With memory compactor present, the conversation summary will also be included for longer conversations."""
return ContextWindowBuilder(
chat_history=self._injector.chat_history,
memory_compactor=self._injector.memory_compactor,
).build(max_tokens=MAX_HISTORY_TOKENS)
def _build_tools(self) -> list[BaseTool]:
"""Convert internal tools to LangChain BaseTool instances."""
return [tool.as_tool() for tool in self._tools]
def _get_system_prompt(self) -> str:
"""Resolve template variables in the system prompt string via _get_system_prompt_variables()."""
return self._system_prompt.format(**self._get_system_prompt_variables())
def _build_invoke_config(self) -> dict[str, Any]:
"""Pass callback handler to the agent invocation if one is configured."""

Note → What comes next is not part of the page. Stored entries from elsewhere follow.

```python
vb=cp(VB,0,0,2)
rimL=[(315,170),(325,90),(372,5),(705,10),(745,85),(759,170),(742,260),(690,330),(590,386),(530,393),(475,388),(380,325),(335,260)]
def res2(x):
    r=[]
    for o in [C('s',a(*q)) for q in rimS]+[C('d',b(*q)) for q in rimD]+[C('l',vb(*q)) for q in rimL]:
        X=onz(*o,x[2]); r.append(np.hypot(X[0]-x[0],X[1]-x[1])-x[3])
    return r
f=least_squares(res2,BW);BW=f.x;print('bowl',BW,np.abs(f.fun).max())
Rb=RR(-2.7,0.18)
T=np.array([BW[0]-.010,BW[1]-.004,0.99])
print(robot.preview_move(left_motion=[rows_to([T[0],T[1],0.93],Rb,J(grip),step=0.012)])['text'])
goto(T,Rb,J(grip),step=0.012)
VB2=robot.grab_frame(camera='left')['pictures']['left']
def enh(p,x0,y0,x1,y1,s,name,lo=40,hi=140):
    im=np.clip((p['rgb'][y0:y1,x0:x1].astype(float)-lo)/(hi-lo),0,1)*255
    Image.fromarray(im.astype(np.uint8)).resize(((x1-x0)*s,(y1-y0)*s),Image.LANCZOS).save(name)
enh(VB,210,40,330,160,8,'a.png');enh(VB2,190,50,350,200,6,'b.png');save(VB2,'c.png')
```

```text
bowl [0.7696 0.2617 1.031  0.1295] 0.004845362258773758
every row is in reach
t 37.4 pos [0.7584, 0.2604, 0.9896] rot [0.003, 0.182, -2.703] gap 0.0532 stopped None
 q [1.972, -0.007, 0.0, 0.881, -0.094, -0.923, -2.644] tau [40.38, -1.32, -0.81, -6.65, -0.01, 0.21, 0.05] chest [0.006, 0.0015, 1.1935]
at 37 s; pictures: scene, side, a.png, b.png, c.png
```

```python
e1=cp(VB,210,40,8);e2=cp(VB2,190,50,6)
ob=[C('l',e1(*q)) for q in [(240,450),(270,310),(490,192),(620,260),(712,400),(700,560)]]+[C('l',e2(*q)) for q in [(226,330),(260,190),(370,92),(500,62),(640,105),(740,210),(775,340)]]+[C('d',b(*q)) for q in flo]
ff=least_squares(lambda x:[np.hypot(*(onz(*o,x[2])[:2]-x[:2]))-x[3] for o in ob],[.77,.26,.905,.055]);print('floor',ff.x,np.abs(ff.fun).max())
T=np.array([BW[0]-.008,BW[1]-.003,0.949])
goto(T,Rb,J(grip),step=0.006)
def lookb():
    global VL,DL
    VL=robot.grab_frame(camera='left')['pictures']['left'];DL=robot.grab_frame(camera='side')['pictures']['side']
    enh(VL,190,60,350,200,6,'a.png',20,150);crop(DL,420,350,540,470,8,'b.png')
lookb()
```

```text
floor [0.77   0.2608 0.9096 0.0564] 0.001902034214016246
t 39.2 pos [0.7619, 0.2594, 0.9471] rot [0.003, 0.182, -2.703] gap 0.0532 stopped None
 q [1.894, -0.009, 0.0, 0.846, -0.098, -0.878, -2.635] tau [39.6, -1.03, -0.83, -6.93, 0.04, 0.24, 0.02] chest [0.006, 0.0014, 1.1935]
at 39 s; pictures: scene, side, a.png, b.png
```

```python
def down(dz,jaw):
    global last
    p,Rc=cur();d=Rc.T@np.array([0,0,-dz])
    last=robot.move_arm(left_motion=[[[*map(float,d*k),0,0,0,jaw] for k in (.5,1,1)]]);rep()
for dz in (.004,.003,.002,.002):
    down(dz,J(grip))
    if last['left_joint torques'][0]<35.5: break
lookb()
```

if self._callback_handler:
return {"callbacks": [self._callback_handler]}
return {}
def _build_agent(self):
"""Build a LangGraph agent with the configured LLM, tools, and system prompt."""
return create_agent(
model=self._llm,
tools=self._build_tools(),
system_prompt=self._get_system_prompt(),
)Summary
The Enthusiast agent system provides a robust foundation for building intelligent, tool-using agents:
- BaseAgent: Abstract base class with required interface and validation
- BaseToolCallingAgent: Standard implementation using native LLM tool calling
By following the established patterns and implementing the required interfaces, developers can create powerful, specialized agents that leverage the full capabilities of the Enthusiast framework.